The other field is stem cell biology. This is the study of unspecialised cells that can give rise to one or more different types of specialised cells. For instance, after adult marrow-derived Mesenchymal Stem Cells (MSCs) have divided, their progeny are capable of further division and differentiation into one of several mesenchymal phenotypes including osteoblasts, chondrocytes, myocytes, marrow stromal cells, tendon-ligament fibroblasts, and adipocytes. That is, the original stem cells have the capability to differentiate into a variety of phenotypes and so provide the foundation for numerous potential therapies to treat chronic illnesses and traumatic injuries.

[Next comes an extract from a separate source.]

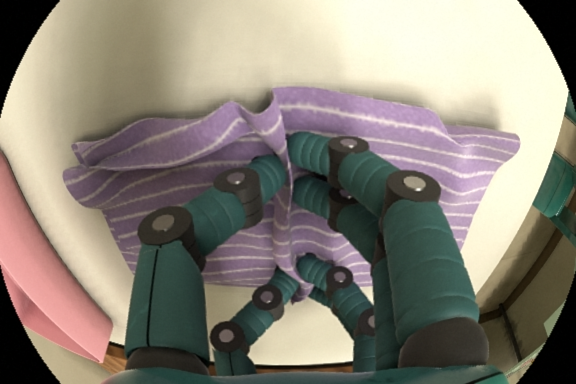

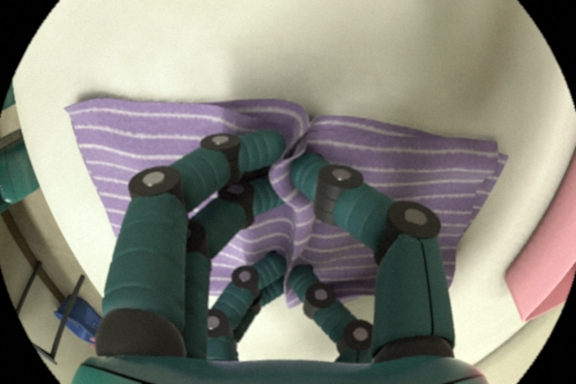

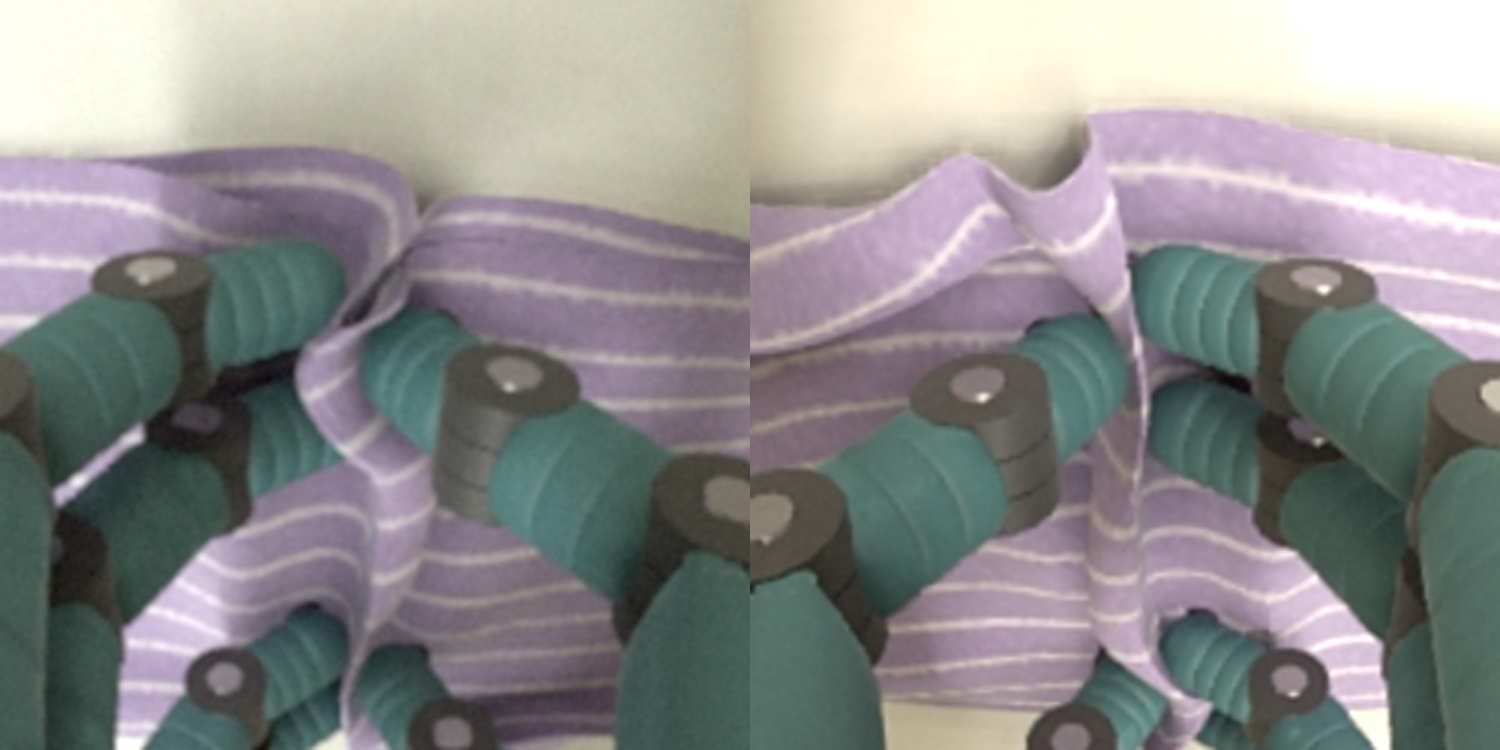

Further, it has become recognised that the beneficial effects of stem cells go further than those arising solely from differentiation:

 

Stem cells can secrete combinations of trophic factors including cytokines and growth factors. These modulate, via paracrine action, the molecular composition of the environment to evoke responses from resident cells. MSCs, for instance, secrete bioactive factors that suppress the local immune system, inhibit fibrosis (scar formation) and apoptosis (‘normal’ or programmed cell death), enhance angiogenesis (blood vessel formation), stimulate mitosis (division of a parent cell to produce two identical daughter cells) and differentiation of reparative cells or stem cells.

Researchers are working to understand such processes more fully and thus set the scene for innovative new therapies that will undoubtedly emerge. Further, the author suggests that future therapies may well comprise an intimate combination of both differentiation-based mechanisms and trophic mechanisms, where ‘superior’ outcomes can be demonstrated and where regulatory requirements, not least for trophic factors’ Modes of Action, can be met.